Solana Beach, despite a 15.3% drop in median sale prices, saw a 44.8% increase in available inventory from June 2022 to June 2023. However, these changes are less dramatic than those during the pandemic. For instance, Poway's inventory surged by 114% from June 2021 to June 2022. In the overall San Diego metro area, inventory dropped by 46.7%, making a housing market crash seem unlikely in the near future due to limited inventory build-up.

See the San Diego Housing Market by Inventory graph: https://www.datawrapper.de/_/r3HV3/

 

Active Listings with Price Drops Have Actually Declined from 2022 to 2023

We analyzed the percentage of active listings reducing prices monthly, a key housing metric. A decrease suggests sustained homebuying activity without major price cuts, while an increase indicates a cooling market where price drops are needed to sell homes.

In the San Diego metro area, 27.1% of active listings had price drops in June 2023, down 26.3% from June 2022 (36.8%). In the city of San Diego, the percentage dropped from 36.2% in June 2022 to 28.3% in June 2023, a 21.8% decrease.

In fact, only four major cities in the San Diego metro area saw an uptick in their percentages of active listings with price drops: Coronado, Encinitas, Solana Beach, and Del Mar. Not surprisingly, these four cities also have some of the highest median sale prices in the greater San Diego housing market.

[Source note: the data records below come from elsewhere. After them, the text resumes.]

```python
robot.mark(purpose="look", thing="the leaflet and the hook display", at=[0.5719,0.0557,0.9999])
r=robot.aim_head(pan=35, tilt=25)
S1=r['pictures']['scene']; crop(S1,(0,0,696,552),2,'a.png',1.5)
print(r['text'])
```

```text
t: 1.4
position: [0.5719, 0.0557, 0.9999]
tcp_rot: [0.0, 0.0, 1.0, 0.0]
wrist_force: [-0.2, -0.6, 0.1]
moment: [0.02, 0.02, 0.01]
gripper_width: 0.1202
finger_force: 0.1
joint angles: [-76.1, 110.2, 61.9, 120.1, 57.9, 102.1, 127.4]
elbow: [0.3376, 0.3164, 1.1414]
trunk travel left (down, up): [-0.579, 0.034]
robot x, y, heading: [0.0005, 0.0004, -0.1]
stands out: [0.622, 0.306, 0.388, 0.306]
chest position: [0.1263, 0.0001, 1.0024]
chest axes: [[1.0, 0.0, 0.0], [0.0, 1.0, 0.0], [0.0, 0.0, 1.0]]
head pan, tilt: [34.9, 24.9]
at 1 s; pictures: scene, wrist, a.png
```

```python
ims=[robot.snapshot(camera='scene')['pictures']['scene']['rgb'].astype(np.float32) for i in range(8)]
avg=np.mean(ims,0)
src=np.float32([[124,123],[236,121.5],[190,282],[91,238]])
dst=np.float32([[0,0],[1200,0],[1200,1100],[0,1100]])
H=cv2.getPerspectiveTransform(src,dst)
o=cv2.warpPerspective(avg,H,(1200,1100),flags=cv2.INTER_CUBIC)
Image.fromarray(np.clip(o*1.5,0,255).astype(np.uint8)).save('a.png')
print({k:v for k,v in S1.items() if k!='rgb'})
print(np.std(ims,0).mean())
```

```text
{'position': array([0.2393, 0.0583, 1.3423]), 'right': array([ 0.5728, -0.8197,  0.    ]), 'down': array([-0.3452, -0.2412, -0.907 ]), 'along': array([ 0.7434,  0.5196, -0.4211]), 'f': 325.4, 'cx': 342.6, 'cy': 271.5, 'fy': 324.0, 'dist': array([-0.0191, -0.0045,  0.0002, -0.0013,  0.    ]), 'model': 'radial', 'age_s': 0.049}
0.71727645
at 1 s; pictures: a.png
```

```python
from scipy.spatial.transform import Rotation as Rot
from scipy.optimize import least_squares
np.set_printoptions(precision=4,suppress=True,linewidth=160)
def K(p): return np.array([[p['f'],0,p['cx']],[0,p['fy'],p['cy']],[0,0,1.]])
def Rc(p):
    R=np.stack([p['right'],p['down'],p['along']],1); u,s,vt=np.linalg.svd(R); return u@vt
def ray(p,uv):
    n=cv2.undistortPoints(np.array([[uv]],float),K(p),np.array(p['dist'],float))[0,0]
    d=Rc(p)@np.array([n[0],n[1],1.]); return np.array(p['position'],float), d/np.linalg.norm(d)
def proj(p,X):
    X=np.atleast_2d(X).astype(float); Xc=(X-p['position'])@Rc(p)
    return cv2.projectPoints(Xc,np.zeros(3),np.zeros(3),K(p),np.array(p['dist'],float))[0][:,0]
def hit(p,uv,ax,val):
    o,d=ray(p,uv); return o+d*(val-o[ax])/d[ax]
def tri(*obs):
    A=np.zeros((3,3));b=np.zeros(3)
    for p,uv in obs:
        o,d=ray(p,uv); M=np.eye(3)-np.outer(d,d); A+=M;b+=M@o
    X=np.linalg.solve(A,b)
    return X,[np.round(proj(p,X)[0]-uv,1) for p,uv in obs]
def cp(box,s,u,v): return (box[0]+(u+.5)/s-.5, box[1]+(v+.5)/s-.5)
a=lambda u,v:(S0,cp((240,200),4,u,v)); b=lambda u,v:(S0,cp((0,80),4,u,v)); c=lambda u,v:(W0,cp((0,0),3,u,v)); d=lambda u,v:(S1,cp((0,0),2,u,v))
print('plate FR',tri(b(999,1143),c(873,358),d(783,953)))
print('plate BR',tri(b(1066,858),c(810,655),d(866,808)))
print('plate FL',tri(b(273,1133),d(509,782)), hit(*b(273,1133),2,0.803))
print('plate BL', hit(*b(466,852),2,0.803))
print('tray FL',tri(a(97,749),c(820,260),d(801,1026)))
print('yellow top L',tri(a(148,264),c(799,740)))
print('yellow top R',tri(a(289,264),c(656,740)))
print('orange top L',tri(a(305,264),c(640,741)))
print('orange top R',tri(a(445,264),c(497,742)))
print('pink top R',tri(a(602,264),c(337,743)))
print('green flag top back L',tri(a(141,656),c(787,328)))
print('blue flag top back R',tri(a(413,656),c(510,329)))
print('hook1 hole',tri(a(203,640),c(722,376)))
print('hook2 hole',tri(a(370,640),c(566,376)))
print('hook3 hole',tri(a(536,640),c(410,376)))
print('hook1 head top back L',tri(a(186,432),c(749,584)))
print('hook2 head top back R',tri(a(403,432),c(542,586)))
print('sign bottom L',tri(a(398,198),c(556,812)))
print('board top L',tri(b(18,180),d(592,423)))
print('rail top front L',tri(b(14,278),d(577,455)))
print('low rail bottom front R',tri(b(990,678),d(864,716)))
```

See the San Diego Housing Market by Price Drops full graph: https://www.datawrapper.de/_/zySwZ/

 

Median Days a Home Spends on the Market in San Diego is Fairly Stable

Another valuable metric for assessing the housing market is the "days on market," which measures how long a home remains for sale before being sold. In the San Diego metro area, the median days on the market remained consistent year-over-year, staying at 12 days in both June 2022 and June 2023. Similarly, in the city of San Diego, the median days on the market also remained unchanged at 12 days from June 2022 to June 2023.

See San Diego Housing Market by Median Days graph: https://www.datawrapper.de/_/zsJPX/

 

The Bottom Line on Will the Housing Market Crash in San Diego

Based on our analysis, a housing market crash in San Diego seems highly unlikely. The area has not seen a significant housing inventory buildup, and while home price growth has slowed or slightly declined from its 2022 peaks, there have been no major crashes. Most homeowners secured mortgages during the era of low-interest rates in the 2010s, reducing the risk of repayment shocks. San Diego's housing market appears relatively stable, especially compared to markets like Las Vegas or Phoenix.